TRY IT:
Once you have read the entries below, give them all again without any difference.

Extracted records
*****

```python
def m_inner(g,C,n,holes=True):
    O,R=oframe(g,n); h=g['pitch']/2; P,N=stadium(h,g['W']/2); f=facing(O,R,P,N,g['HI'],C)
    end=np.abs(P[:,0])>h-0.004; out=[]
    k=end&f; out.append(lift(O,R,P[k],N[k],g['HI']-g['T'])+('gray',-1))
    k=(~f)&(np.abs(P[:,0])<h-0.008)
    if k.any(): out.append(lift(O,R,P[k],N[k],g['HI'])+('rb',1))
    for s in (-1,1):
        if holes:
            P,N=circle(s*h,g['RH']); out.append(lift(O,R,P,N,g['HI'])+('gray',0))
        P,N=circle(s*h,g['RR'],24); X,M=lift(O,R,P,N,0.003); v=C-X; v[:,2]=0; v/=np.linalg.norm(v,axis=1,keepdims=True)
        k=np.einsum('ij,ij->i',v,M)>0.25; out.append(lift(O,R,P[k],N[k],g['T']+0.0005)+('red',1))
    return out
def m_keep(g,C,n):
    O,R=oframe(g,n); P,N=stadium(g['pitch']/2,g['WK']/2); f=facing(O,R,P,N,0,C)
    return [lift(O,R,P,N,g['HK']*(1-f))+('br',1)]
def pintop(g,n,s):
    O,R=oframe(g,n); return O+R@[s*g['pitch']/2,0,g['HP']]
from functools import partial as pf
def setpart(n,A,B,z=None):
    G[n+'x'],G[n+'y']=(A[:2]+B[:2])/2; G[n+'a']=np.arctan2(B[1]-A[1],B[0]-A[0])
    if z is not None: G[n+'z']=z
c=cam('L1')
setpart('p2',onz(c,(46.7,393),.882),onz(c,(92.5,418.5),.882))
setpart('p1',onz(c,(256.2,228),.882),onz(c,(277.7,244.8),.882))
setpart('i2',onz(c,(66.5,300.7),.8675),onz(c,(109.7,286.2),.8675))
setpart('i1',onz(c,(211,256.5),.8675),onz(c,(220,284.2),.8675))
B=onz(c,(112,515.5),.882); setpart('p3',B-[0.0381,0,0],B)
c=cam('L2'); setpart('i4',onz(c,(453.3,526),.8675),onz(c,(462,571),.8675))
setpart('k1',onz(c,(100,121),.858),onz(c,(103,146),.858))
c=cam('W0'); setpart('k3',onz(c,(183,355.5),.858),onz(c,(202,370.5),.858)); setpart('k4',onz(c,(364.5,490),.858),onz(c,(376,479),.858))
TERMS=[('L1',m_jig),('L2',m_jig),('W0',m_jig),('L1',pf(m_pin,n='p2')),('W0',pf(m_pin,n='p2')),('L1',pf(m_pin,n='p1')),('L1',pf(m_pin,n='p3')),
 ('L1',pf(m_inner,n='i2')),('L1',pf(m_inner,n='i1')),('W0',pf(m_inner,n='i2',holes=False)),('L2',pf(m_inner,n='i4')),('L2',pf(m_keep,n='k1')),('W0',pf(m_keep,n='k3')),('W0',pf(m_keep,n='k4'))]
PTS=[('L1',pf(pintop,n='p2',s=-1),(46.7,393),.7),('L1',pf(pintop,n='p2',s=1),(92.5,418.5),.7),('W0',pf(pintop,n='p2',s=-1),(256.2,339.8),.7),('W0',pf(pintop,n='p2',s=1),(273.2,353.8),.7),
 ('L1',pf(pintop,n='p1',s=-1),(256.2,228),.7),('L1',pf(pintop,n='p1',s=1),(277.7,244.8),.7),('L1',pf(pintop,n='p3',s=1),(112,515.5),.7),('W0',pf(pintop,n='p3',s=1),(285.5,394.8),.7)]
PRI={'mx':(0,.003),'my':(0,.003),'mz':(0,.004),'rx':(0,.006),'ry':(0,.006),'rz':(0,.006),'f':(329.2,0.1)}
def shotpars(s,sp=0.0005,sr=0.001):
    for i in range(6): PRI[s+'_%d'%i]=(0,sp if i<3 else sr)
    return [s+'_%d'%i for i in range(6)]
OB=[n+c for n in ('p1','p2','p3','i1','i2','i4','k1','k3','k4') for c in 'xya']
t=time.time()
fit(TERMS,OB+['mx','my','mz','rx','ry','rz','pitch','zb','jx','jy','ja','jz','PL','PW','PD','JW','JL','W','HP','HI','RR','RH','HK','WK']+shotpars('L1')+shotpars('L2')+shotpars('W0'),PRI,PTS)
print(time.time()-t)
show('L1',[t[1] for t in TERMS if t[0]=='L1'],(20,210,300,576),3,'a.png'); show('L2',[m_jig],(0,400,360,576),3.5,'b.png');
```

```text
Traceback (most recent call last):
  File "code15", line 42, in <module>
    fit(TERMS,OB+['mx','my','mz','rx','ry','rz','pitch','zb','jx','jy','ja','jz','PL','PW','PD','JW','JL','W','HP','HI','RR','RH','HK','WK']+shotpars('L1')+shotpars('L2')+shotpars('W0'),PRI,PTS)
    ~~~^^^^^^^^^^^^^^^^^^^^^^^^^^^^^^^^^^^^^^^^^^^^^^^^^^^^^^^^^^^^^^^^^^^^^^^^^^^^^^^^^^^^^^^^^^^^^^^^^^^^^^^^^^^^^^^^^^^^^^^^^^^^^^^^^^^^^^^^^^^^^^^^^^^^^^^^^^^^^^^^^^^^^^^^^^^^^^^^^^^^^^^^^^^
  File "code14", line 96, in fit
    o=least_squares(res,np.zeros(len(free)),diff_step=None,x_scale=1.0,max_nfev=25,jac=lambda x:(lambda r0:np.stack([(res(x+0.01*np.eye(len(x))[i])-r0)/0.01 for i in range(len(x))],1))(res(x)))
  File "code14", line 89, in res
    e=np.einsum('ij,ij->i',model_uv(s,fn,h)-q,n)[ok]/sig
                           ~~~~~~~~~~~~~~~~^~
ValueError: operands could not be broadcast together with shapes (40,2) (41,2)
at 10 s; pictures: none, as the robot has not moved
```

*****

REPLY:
```python
def m_inner(g,C,n,holes=True):
    O,R=oframe(g,n); h=g['pitch']/2; P,N=stadium(h,g['W']/2); f=facing(O,R,P,N,g['HI'],C)
    end=np.abs(P[:,0])>h-0.004; out=[]
    k=end&f; out.append(lift(O,R,P[k],N[k],g['HI']-g['T'])+('gray',-1))
    k=(~f)&(np.abs(P[:,0])<h-0.008)
    if k.any(): out.append(lift(O,R,P[k],N[k],g['HI'])+('rb',1))
    for s in (-1,1):
        if holes:
            P,N=circle(s*h,g['RH']); out.append(lift(O,R,P,N,g['HI'])+('gray',0))
        P,N=circle(s*h,g['RR'],24); X,M=lift(O,R,P,N,0.003); v=C-X; v[:,2]=0; v/=np.linalg.norm(v,axis=1,keepdims=True)
        k=np.einsum('ij,ij->i',v,M)>0.25; out.append(lift(O,R,P[k],N[k],g['T']+0.0005)+('red',1))
    return out
def m_keep(g,C,n):
    O,R=oframe(g,n); P,N=stadium(g['pitch']/2,g['WK']/2); f=facing(O,R,P,N,0,C)
    return [lift(O,R,P,N,g['HK']*(1-f))+('br',1)]
def pintop(g,n,s):
    O,R=oframe(g,n); return O+R@[s*g['pitch']/2,0,g['HP']]
from functools import partial as pf
def setpart(n,A,B,z=None):
    G[n+'x'],G[n+'y']=(A[:2]+B[:2])/2; G[n+'a']=np.arctan2(B[1]-A[1],B[0]-A[0])
    if z is not None: G[n+'z']=z
c=cam('L1')
setpart('p2',onz(c,(46.7,393),.882),onz(c,(92.5,418.5),.882))
setpart('p1',onz(c,(256.2,228),.882),onz(c,(277.7,244.8),.882))
setpart('i2',onz(c,(66.5,300.7),.8675),onz(c,(109.7,286.2),.8675))
setpart('i1',onz(c,(211,256.5),.8675),onz(c,(220,284.2),.8675))
B=onz(c,(112,515.5),.882); setpart('p3',B-[0.0381,0,0],B)
c=cam('L2'); setpart('i4',onz(c,(453.3,526),.8675),onz(c,(462,571),.8675))
setpart('k1',onz(c,(100,121),.858),onz(c,(103,146),.858))
c=cam('W0'); setpart('k3',onz(c,(183,355.5),.858),onz(c,(202,370.5),.858)); setpart('k4',onz(c,(364.5,490),.858),onz(c,(376,479),.858))
TERMS=[('L1',m_jig),('L2',m_jig),('W0',m_jig),('L1',pf(m_pin,n='p2')),('W0',pf(m_pin,n='p2')),('L1',pf(m_pin,n='p1')),('L1',pf(m_pin,n='p3')),
 ('L1',pf(m_inner,n='i2')),('L1',pf(m_inner,n='i1')),('W0',pf(m_inner,n='i2',holes=False)),('L2',pf(m_inner,n='i4')),('L2',pf(m_keep,n='k1')),('W0',pf(m_keep,n='k3')),('W0',pf(m_keep,n='k4'))]
PTS=[('L1',pf(pintop,n='p2',s=-1),(46.7,393),.7),('L1',pf(pintop,n='p2',s=1),(92.5,418.5),.7),('W0',pf(pintop,n='p2',s=-1),(256.2,339.8),.7),('W0',pf(pintop,n='p2',s=1),(273.2,353.8),.7),
 ('L1',pf(pintop,n='p1',s=-1),(256.2,228),.7),('L1',pf(pintop,n='p1',s=1),(277.7,244.8),.7),('L1',pf(pintop,n='p3',s=1),(112,515.5),.7),('W0',pf(pintop,n='p3',s=1),(285.5,394.8),.7)]
PRI={'mx':(0,.003),'my':(0,.003),'mz':(0,.004),'rx':(0,.006),'ry':(0,.006),'rz':(0,.006),'f':(329.2,0.1)}
def shotpars(s,sp=0.0005,sr=0.001):
    for i in range(6): PRI[s+'_%d'%i]=(0,sp if i<3 else sr)
    return [s+'_%d'%i for i in range(6)]
OB=[n+c for n in ('p1','p2','p3','i1','i2','i4','k1','k3','k4') for c in 'xya']
t=time.time()
fit(TERMS,OB+['mx','my','mz','rx','ry','rz','pitch','zb','jx','jy','ja','jz','PL','PW','PD','JW','JL','W','HP','HI','RR','RH','HK','WK']+shotpars('L1')+shotpars('L2')+shotpars('W0'),PRI,PTS)
print(time.time()-t)
show('L1',[t[1] for t in TERMS if t[0]=='L1'],(20,210,300,576),3,'a.png'); show('L2',[m_jig],(0,400,360,576),3.5,'b.png');
```

```text
Traceback (most recent call last):
  File "code15", line 42, in <module>
    fit(TERMS,OB+['mx','my','mz','rx','ry','rz','pitch','zb','jx','jy','ja','jz','PL','PW','PD','JW','JL','W','HP','HI','RR','RH','HK','WK']+shotpars('L1')+shotpars('L2')+shotpars('W0'),PRI,PTS)
    ~~~^^^^^^^^^^^^^^^^^^^^^^^^^^^^^^^^^^^^^^^^^^^^^^^^^^^^^^^^^^^^^^^^^^^^^^^^^^^^^^^^^^^^^^^^^^^^^^^^^^^^^^^^^^^^^^^^^^^^^^^^^^^^^^^^^^^^^^^^^^^^^^^^^^^^^^^^^^^^^^^^^^^^^^^^^^^^^^^^^^^^^^^^^^^
  File "code14", line 96, in fit
    o=least_squares(res,np.zeros(len(free)),diff_step=None,x_scale=1.0,max_nfev=25,jac=lambda x:(lambda r0:np.stack([(res(x+0.01*np.eye(len(x))[i])-r0)/0.01 for i in range(len(x))],1))(res(x)))
  File "code14", line 89, in res
    e=np.einsum('ij,ij->i',model_uv(s,fn,h)-q,n)[ok]/sig
                           ~~~~~~~~~~~~~~~~^~
ValueError: operands could not be broadcast together with shapes (40,2) (41,2)
at 10 s; pictures: none, as the robot has not moved
```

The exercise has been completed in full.